# Circle A has a center at (12 ,2 ) and an area of 13 pi. Circle B has a center at (3 ,6 ) and an area of 28 pi. Do the circles overlap?

##### 1 Answer
Feb 18, 2016

We can find the radius of each circle given its area. If the centers are further apart than the sum of the two radii, the circles don't overlap. If not, they do. The radii are 3.6 and 5.3 units, totaling 8.9 units, and the distance between the centers is 9.85 units, so the circles do not overlap.

#### Explanation:

The area of a circle is given by $A = \pi {r}^{2}$. Rearranging to make $r$ the subject:

$r = \sqrt{\frac{A}{\pi}}$

Circle A:

$r = \sqrt{\frac{A}{\pi}} = \sqrt{\frac{13 \pi}{\pi}} = \sqrt{13} \approx 3.6$

Circle B:

$r = \sqrt{\frac{A}{\pi}} = \sqrt{\frac{28 \pi}{\pi}} = \sqrt{28} \approx 5.3$

The sum of these two radii is $8.9$ units.

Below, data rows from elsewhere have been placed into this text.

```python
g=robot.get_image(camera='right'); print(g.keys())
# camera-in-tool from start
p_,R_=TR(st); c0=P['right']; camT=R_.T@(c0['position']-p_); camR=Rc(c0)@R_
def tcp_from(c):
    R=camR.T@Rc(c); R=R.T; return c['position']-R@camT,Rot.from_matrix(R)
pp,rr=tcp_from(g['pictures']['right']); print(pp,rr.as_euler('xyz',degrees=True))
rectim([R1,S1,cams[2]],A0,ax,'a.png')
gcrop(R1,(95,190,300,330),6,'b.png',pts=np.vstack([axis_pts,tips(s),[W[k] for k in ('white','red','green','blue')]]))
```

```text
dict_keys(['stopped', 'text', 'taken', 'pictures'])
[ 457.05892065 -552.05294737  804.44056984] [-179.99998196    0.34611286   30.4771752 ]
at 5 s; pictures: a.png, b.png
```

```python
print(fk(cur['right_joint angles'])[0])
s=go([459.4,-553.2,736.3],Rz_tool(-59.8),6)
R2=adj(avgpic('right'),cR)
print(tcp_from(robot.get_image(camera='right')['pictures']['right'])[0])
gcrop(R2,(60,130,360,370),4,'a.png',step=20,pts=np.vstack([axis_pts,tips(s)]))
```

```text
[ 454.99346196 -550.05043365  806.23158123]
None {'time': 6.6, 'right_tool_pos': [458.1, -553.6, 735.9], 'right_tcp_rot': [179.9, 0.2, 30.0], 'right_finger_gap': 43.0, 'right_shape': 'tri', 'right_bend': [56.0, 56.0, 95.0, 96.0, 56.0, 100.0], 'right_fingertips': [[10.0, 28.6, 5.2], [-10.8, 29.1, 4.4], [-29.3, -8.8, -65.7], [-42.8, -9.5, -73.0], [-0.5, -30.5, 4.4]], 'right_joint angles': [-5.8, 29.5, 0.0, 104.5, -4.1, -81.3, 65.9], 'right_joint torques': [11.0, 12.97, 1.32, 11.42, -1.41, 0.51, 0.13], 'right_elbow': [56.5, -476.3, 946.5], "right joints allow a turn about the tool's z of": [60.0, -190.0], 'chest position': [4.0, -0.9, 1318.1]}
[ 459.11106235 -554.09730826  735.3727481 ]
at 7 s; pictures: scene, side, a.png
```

The distance between the centers is given by:

$d = \sqrt{{\left({x}_{2} - {x}_{1}\right)}^{2} + {\left({y}_{2} - {y}_{1}\right)}^{2}}$

$= \sqrt{{\left(12 - 3\right)}^{2} + {\left(6 - 2\right)}^{2}} = \sqrt{81 + 16} = \sqrt{97} \approx 9.85$ units.

Since this is greater than the sum of the radii, the circles do not overlap.